One twenty cent DVD would hold many times more photos, videos and audio than what this department recorded at the homicide scene, yet Fraud Taylor wants to charge $19.49 for a thumb drive and overpriced CD.  As a citizen, are you OK with one of these twenty cent DVDs, that you or I can buy, hold more data than 6 of Fraud's $2.50 CDs he tries to pawn off as the city's expense on FOIA requests?  That's 75 times the expense for a lower amount of data storage.

You of course realize that the common denominator in your dealings with Ludington and Manistee are the legal geniuses that they have hired. I can also assume that the legal councilors have dragged your reputation thru the mud from Ludington to Manistee and that is probably why the City of Manistee is acting like the zombie council of Ludington. It's to bad there is no evidence of "collusion" between both cities and their attorneys to stifle your search for public information. That would be a monster law suit in itself. Good luck X. At times I think you must be using a wheelbarrow to carry those family jewels.

Thanks, Willy, I will need all the luck I can get to have the Manistee County courts actually do their job by the rules.  One of the members of my serving party had her phone out at the city clerk's office pointed towards where a couple of clerks were working on notarizing the proof of service behind an inch-thick window. 
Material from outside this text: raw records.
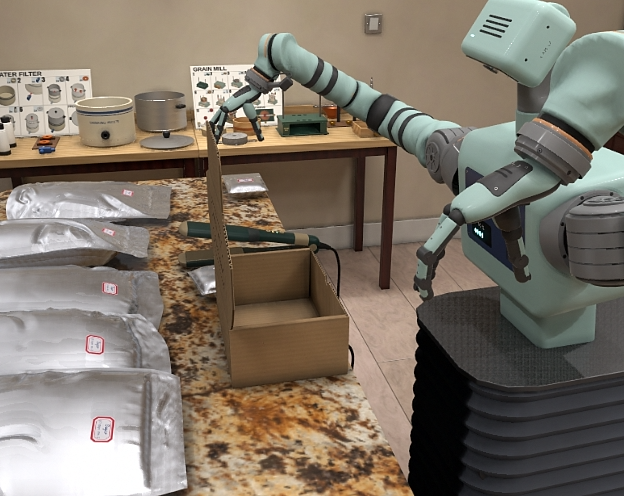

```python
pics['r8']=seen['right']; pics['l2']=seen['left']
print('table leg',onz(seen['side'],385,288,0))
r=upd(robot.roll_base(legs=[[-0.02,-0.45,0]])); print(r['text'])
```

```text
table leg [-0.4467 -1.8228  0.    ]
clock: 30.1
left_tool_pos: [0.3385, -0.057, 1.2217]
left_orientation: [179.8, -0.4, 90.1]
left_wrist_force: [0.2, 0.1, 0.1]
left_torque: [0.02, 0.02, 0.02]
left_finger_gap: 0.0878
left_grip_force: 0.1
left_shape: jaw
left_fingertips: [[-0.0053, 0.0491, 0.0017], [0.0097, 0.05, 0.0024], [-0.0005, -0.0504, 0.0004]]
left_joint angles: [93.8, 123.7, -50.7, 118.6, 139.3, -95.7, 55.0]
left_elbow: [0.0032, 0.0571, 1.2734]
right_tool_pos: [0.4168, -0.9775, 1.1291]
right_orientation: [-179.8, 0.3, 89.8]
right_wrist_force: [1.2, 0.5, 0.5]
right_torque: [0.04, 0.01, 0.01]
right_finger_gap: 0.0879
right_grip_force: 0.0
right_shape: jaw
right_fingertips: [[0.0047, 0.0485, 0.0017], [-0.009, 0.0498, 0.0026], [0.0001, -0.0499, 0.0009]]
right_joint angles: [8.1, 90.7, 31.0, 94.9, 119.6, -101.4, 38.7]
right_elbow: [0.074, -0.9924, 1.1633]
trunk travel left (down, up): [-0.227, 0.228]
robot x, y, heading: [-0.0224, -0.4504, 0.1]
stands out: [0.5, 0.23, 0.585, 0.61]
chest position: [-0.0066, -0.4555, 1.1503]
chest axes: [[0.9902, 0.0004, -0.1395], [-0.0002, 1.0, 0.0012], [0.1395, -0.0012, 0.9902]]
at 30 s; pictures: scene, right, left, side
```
When they noticed the phone pointing their way, they lashed out at her with a simultaneous "You can't record here.  It's against the law."  The metamorphosis of their behavior was striking-- think of Sméagol going into a Gollum fit in the Lord of the Rings movies.  
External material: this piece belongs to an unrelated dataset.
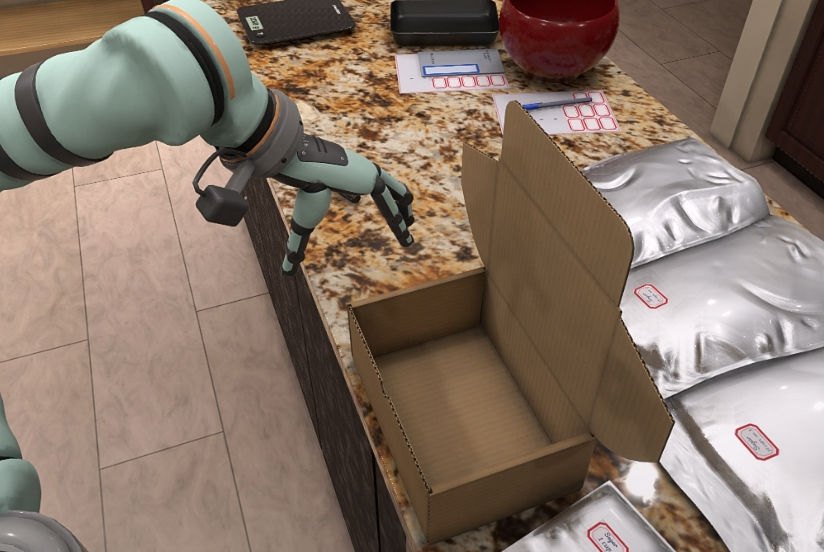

After they were told that she was just looking at Facebook, they still didn't believe her; I'm half-surprised that the sheriff's office down the hall wasn't contacted and deputies with guns drawn dispatched for somebody possibly recording public servants doing their job.  I won't divulge whether she was recording or not, but photography is not a crime.  Corrupt public officials that never get challenged probably think it is.  Thankfully, nobody in our party got shot by law enforcement, that's a big accomplishment in Manistee, I hear.

After getting that accomplished, I tried to take the 'return' copy of the summons/complaint packet up to the circuit court to drop it off there; the return copy is often called the judge's copy.  Even though the proof of service was at the top and I explained I was dropping it off for the court, I was originally told to go back to the county clerk.  I had to explain that we had already went through that part of the process, and she eventually accepted it.  The lack of any legal knowledge by the 19th Circuit Court's administrators continues to amaze me.

Recording is NOT a crime. It's our building! I would love to be arrested for that and sue their asses off. Especially, if they put their grubby corrupt fingers on me... Many people do this lawful practice of filming in "Our" Court buildings, they call it "AUDITING", they do it to train these baboons what the laws actually are. And, when our rights are challenged we fight back with lawsuits and put them all on YouTube to show the world what idiots they are. For anyone who has never watched an "Audit" on Youtube here is one for your viewing pleasure.  https://www.youtube.com/watch?v=YXWhcJNvqVU     Know your RIGHTS! Challenge the Idiots!!    https://www.youtube.com/watch?v=nOpBzq7HSMk

While I respect, admire, and support those that do such audits, it's a rather dangerous game when you are dealing with a government organization that has not only considered their agent's unlawful and unprovoked trespassing on Lee Milks property as proper, their agent's refusal to leave that property when asked as protocol, that agent's gunning down of an old man on his own property as necessary, and the cover-up of their likely-flawed and biased investigation as routine.  

I consider each and every city official of Manistee I have had contact with as an accomplice after the fact for this homicide, and when I do one day gain that police report and investigation from their bloody hands, despite all their unlawful efforts to dissuade me and others, they will have the mother of all audits.  Thanks for the youtubes.